MANILA, June 7 (Mabuhay) –Inflation or the rate of increase in the prices of goods and services continued its uptrend in May marking a fresh three-year high on the back of faster spike in commodity prices, the Philippine Statistics Authority (PSA) reported on Tuesday.
At a press briefing, PSA chief and National Statistician Claire Dennis Mapa reported that inflation clocked in at 5.4% last month, faster than the 4.9% rate in April and 4.1% in the same month last year.
This is also the fastest since December 2018, when inflation was recorded at 5.2%.
May’s inflation rate brought the year-to-date figure at 4.1%, already exceeding the 3.9% full-year average in 2021 but still within the 3.7% to 4.7% target range set by the Development Budget Coordination Committee.

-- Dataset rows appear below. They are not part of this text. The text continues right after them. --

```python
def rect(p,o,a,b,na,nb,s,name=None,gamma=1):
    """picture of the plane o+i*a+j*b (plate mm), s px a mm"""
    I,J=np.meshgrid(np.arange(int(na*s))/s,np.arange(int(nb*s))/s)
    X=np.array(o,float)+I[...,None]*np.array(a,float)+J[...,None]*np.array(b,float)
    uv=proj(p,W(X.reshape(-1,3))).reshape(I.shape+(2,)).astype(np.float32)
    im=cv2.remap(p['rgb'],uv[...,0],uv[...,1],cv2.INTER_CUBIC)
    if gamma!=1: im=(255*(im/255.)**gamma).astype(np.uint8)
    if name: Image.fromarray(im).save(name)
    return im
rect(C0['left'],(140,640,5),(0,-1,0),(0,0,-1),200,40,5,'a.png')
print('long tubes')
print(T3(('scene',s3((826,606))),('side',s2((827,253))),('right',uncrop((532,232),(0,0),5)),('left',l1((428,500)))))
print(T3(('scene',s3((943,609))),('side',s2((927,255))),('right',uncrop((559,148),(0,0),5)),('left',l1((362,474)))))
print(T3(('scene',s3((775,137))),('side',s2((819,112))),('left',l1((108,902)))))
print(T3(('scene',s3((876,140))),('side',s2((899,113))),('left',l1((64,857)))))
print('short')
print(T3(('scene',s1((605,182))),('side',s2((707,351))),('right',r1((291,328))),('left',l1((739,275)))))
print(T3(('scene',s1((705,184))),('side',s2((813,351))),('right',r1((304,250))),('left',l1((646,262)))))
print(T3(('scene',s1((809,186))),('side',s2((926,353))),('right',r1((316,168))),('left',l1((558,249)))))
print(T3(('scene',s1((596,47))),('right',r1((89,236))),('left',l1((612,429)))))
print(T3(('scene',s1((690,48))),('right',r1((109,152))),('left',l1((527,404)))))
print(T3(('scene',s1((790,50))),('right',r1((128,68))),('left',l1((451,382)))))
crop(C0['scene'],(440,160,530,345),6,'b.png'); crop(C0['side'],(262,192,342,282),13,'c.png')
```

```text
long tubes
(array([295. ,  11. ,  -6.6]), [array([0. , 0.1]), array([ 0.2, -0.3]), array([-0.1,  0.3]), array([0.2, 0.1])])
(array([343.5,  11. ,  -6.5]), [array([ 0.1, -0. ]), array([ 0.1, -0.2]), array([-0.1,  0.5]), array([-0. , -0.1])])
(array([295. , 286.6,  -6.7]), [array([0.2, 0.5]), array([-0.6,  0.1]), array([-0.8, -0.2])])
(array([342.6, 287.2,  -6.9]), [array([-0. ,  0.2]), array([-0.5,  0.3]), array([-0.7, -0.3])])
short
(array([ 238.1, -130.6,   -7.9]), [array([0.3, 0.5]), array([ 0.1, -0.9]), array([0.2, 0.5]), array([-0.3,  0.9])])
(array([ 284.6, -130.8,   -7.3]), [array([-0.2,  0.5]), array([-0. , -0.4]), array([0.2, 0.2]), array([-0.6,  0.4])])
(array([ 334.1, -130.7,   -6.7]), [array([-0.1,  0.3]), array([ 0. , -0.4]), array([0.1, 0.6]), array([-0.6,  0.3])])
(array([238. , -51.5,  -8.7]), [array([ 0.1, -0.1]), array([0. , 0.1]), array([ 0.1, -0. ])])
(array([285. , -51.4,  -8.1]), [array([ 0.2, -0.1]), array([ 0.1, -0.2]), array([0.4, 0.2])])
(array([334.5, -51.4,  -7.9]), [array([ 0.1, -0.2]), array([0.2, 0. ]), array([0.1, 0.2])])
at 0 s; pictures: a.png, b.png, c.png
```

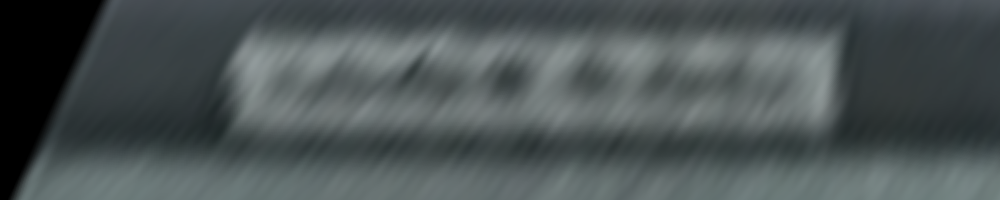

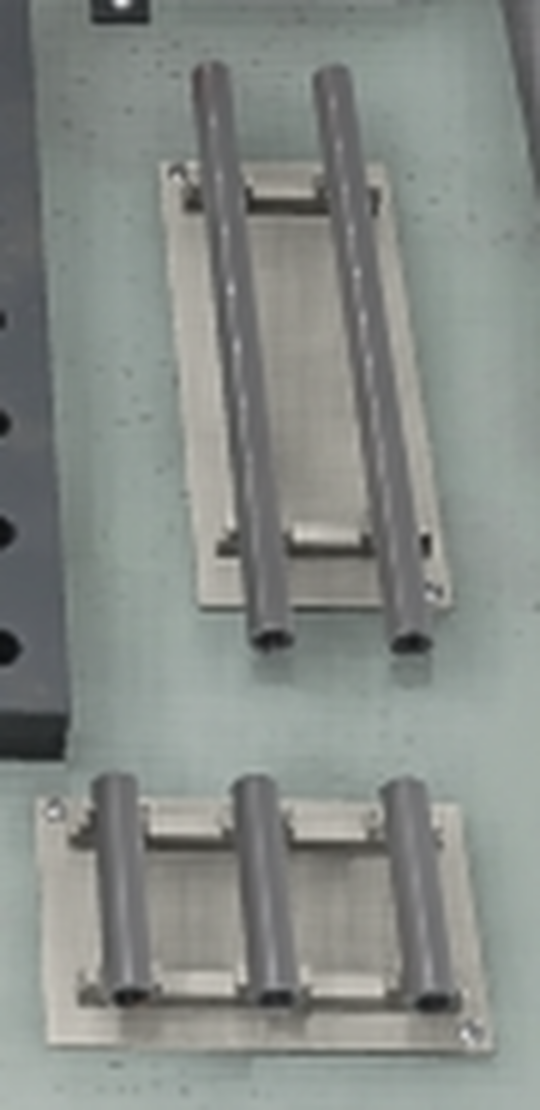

Last month’s print is also within the Bangko Sentral ng Pilipinas’ forecast range of 5.0% to 5.8%.
“Ang dahilan ng mas mataas na antas ng inflation nitong Mayo 2022 ay ang mas mabilis na pagtaas ng presyo ng food and non-alcoholic beverages. Ito ay may 4.9% inflation at 70.1% share sa pagtaas ng pangkalahatang inflation sa bansa,” Mapa said.
(The reason for the higher inflation this May 2022 is the faster increase in the prices of food and non-alcoholic beverages. This has an inflation of 4.9% and 70.1% share in the overall inflation increase.)
The PSA chief said the major contributors in the food and non-alcoholic beverages inflation were the quicker spike in the prices of vegetables, tubers, cooking bananas, tomatoes, meat and other parts of slaughtered animals such as pork, as well as fish and other seafood particularly bangus.
Mapa explained that the increase in transport cost due to the continued rise in petroleum prices had a spillover effect to the food basket.
“This is really due to increase in transport. Nag-spill over na ito. Nakita natin nitong mga nakaraang buwan nagsimulang mag-spill over ang effect ng increase transport doon sa food basket natin,” he said.
“Ngayong buwan nakita natin na nagkaroon na siya ng malaking epekto,” he added.
The war between Russia and Ukraine has been causing global crude oil prices to skyrocket, causing domestic pump prices for net importing countries such as the Philippines to increase.
Latest data available from the Department of Energy (DOE) show that year-to-date adjustments stand at a net increase of P23.85 per liter for gasoline, P30.30 per liter for diesel, and P27.65 per liter for kerosene as of May 31, 2022.
In a separate statement, National Economic and Development Authority (NEDA) chief and Socioeconomic Planning Secretary Karl Kendrick Chua said that “the Russia-Ukraine conflict has disrupted the global supply chain and elevated commodity prices, particularly for fuel.”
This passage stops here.